Innocent Purchasers May Still Be Liable Under the Spill Act

Previously Published in "New Jersey Law Journal" - July 15, 2013

In N.J. Schools Dev. Auth. v. Marcantuone, 428 N.J. Super. 546 (2012), certif. denied, 2013 N.J. Lexis 509 (2013), the Appellate Division ruled that a 2001 amendment to the New Jersey Spill Act had essentially nullified a long line of cases which had found that persons who (prior to 1993) had purchased already-contaminated land were not liable for cleanup costs under the Spill Act. What makes this ruling interesting is that the amendment in question, which the Marcantuone court found had wrought this change, only purported to create a defense to Spill Act liability and was not itself a liability clause.

In fact, the Appellate Division conceded its ruling was somewhat novel and noted that: "Although it may seem counterintuitive to infer liability from legislation establishing an affirmative defense, logic dictates that this is the case." 428 N.J. Super. at 549.

The Marcantuone Decision

In Marcantuone, a landowner had purchased property long before the amendment to the 1993 Spill Act that created an "innocent purchaser" defense for those buying property after the amendment's effective date, so long as a person performed due diligence and investigated a site before buying it for pre-existing contamination at the property. Following the reasoning of a line of cases stretching back to the initial adoption of the Spill Act in 1977, the trial court found that the property owner was not liable for the cleanup of the contamination found at the site, which contamination had been caused by discharges of a dry-cleaning chemical, which discharges had occurred prior to the time the owner took title in 1985.

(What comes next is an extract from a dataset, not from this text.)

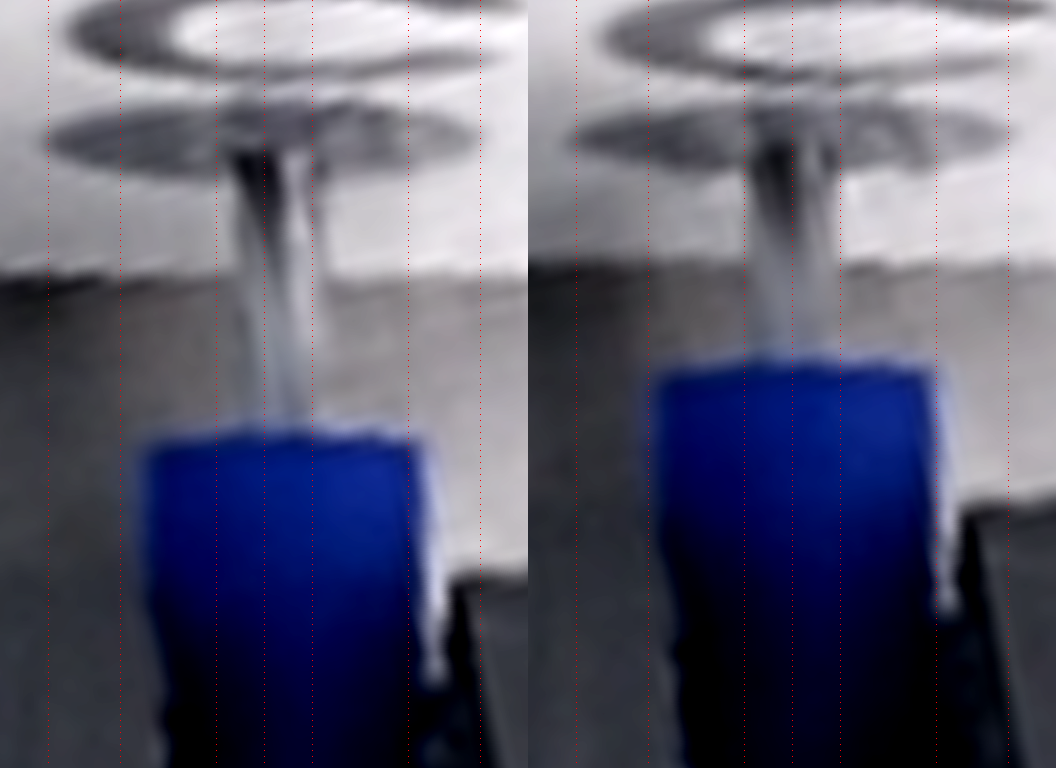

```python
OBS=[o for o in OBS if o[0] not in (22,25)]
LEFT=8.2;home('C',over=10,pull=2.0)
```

The trial court found that the owner had not discharged the chemical so was not liable as a "discharger" under the Spill Act, and was not "in any way responsible" for the discharged chemicals, as it had not owned or operated the site when the discharges occurred and had not owned or controlled the discharged chemicals.

The Appellate Division reversed the trial court decision in light of a 2001 amendment to the Spill Act which had created a defense to Spill Act liability for pre-1993 purchasers of already contaminated land if they could demonstrate that they had undertaken "all appropriate inquiry on the previous ownership and uses of the property based upon generally accepted good and customary standards" at the time the person purchased the land. The Appellate Division found that...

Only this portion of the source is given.